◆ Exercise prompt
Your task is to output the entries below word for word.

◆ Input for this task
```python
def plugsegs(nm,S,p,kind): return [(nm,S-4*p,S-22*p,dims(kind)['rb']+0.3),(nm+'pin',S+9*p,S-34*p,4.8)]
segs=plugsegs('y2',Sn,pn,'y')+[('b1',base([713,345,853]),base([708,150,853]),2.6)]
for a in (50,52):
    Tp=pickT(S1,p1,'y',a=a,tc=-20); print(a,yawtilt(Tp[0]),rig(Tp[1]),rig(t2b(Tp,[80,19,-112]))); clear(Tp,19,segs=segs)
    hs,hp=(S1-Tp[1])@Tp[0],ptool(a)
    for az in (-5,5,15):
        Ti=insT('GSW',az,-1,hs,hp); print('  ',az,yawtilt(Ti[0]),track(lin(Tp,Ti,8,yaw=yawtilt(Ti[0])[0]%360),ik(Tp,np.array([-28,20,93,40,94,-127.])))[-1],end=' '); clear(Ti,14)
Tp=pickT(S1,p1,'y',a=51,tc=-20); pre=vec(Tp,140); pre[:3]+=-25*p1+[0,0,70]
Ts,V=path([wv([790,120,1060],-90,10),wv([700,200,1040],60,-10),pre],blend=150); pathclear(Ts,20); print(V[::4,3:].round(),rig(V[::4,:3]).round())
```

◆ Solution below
```python
def plugsegs(nm,S,p,kind): return [(nm,S-4*p,S-22*p,dims(kind)['rb']+0.3),(nm+'pin',S+9*p,S-34*p,4.8)]
segs=plugsegs('y2',Sn,pn,'y')+[('b1',base([713,345,853]),base([708,150,853]),2.6)]
for a in (50,52):
    Tp=pickT(S1,p1,'y',a=a,tc=-20); print(a,yawtilt(Tp[0]),rig(Tp[1]),rig(t2b(Tp,[80,19,-112]))); clear(Tp,19,segs=segs)
    hs,hp=(S1-Tp[1])@Tp[0],ptool(a)
    for az in (-5,5,15):
        Ti=insT('GSW',az,-1,hs,hp); print('  ',az,yawtilt(Ti[0]),track(lin(Tp,Ti,8,yaw=yawtilt(Ti[0])[0]%360),ik(Tp,np.array([-28,20,93,40,94,-127.])))[-1],end=' '); clear(Ti,14)
Tp=pickT(S1,p1,'y',a=51,tc=-20); pre=vec(Tp,140); pre[:3]+=-25*p1+[0,0,70]
Ts,V=path([wv([790,120,1060],-90,10),wv([700,200,1040],60,-10),pre],blend=150); pathclear(Ts,20); print(V[::4,3:].round(),rig(V[::4,:3]).round())
```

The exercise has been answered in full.